College of Pharmacy, University of Louisiana, 700 University Avenue, Monroe, LA 71209-0470, USA.
Biomed Pharmacother. 2010 May;64(5):327-32. doi: 10.1016/j.biopha.2009.09.018. Epub 2009 Nov 14.
The selective cyclooxygenase (COX)-2 inhibitor, celecoxib, and the vitamin E isoform, gamma-tocotrienol, both display potent anticancer activity. However, high dose clinical use of selective COX-2 inhibitors has been limited by gastrointestinal and cardiovascular toxicity, whereas limited absorption and transport of gamma-tocotrienol by the body has made it difficult to obtain and sustain therapeutic levels in the blood and target tissues. Studies were conducted to characterize the synergistic anticancer antiproliferative effects of combined low dose celecoxib and gamma-tocotrienol treatment on mammary tumor cells in culture. The highly malignant mouse +SA mammary epithelial cells were maintained in culture on serum-free defined control or treatment media. Treatment effects on COX-1, COX-2, Akt, NFkappaB and prostaglandin E(2) (PGE(2)) synthesis were assessed following a 3- or 4-day culture period. Treatment with 3-4 microM gamma-tocotrienol or 7.5-10 microM celecoxib alone significantly inhibited +SA cell growth in a dose-responsive manner. However, combined treatment with subeffective doses of gamma-tocotrienol (0.25 microM) and celecoxib (2.5 microM) resulted in a synergistic antiproliferative effect, as determined by isobologram analysis, and this growth inhibitory effect was associated with a reduction in PGE(2) synthesis, and decrease in COX-2, phospho-Akt (active), and phospho-NFkappaB (active) levels. These results demonstrate that the synergistic anticancer effects of combined celecoxib and gamma-tocotrienol therapy are mediated by COX-2 dependent and independent mechanisms. These findings also suggest that combination therapy with these agents may provide enhanced therapeutic response in breast cancer patients, while avoiding the toxicity associated with high-dose COX-2 inhibitor monotherapy.
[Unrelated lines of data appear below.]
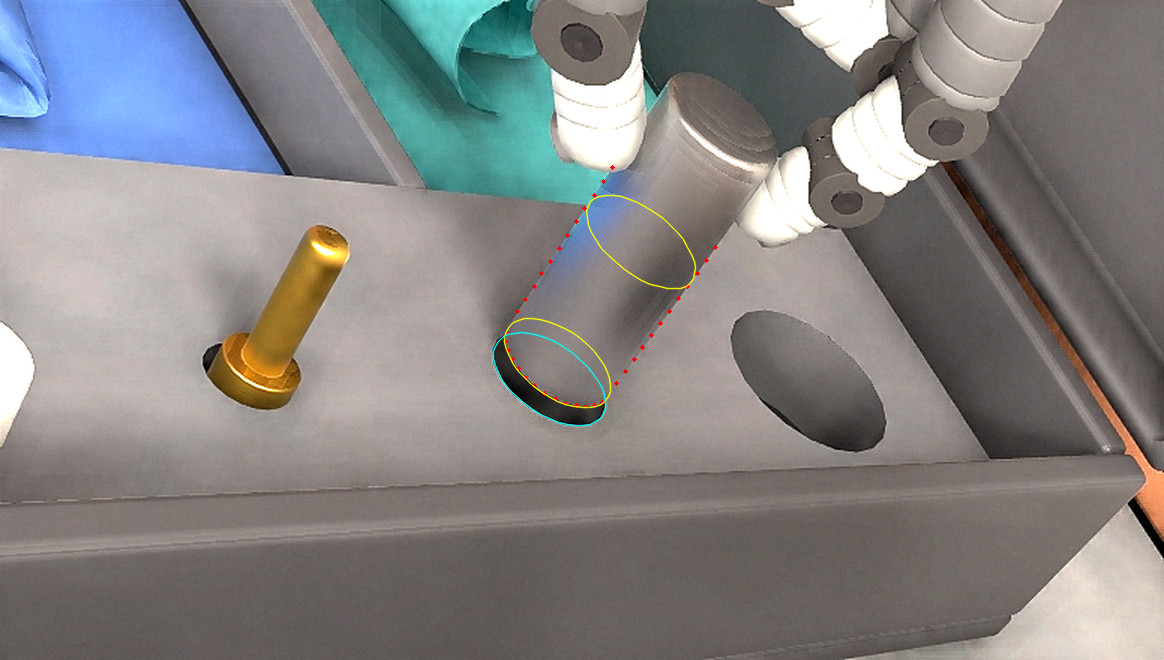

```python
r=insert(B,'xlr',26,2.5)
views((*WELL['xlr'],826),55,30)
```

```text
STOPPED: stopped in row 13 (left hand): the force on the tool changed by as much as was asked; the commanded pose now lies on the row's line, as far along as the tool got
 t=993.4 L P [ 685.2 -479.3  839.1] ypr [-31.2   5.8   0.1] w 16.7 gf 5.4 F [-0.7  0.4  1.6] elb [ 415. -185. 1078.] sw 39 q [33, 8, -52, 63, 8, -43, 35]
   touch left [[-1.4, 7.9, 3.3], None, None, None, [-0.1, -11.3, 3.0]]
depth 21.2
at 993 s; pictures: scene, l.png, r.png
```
选择性环氧化酶(COX)-2 抑制剂塞来昔布和维生素 E 异构体γ-生育三烯酚都具有很强的抗癌活性。然而,高剂量临床使用选择性 COX-2 抑制剂受到胃肠道和心血管毒性的限制,而体内γ-生育三烯酚的吸收和转运有限,使得难以在血液和靶组织中获得并维持治疗水平。本研究旨在研究低剂量塞来昔布和γ-生育三烯酚联合治疗对培养中的乳腺癌细胞的协同抗癌抗增殖作用。高度恶性的小鼠 +SA 乳腺上皮细胞在无血清定义的对照或治疗培养基中培养。在 3 或 4 天的培养期后,评估 COX-1、COX-2、Akt、NFkappaB 和前列腺素 E2(PGE2)合成的治疗效果。单独使用 3-4 μM γ-生育三烯酚或 7.5-10 μM 塞来昔布可显著抑制 +SA 细胞的生长,呈剂量依赖性。然而,用亚效剂量的 γ-生育三烯酚(0.25 μM)和塞来昔布(2.5 μM)联合治疗可产生协同的抗增殖作用,这可以通过等效应线分析来确定,这种生长抑制作用与 PGE2 合成减少以及 COX-2、磷酸化 Akt(活性)和磷酸化 NFkappaB(活性)水平降低有关。这些结果表明,塞来昔布和γ-生育三烯酚联合治疗的协同抗癌作用是通过 COX-2 依赖和非依赖机制介导的。这些发现还表明,联合使用这些药物可能会增强乳腺癌患者的治疗反应,同时避免高剂量 COX-2 抑制剂单药治疗相关的毒性。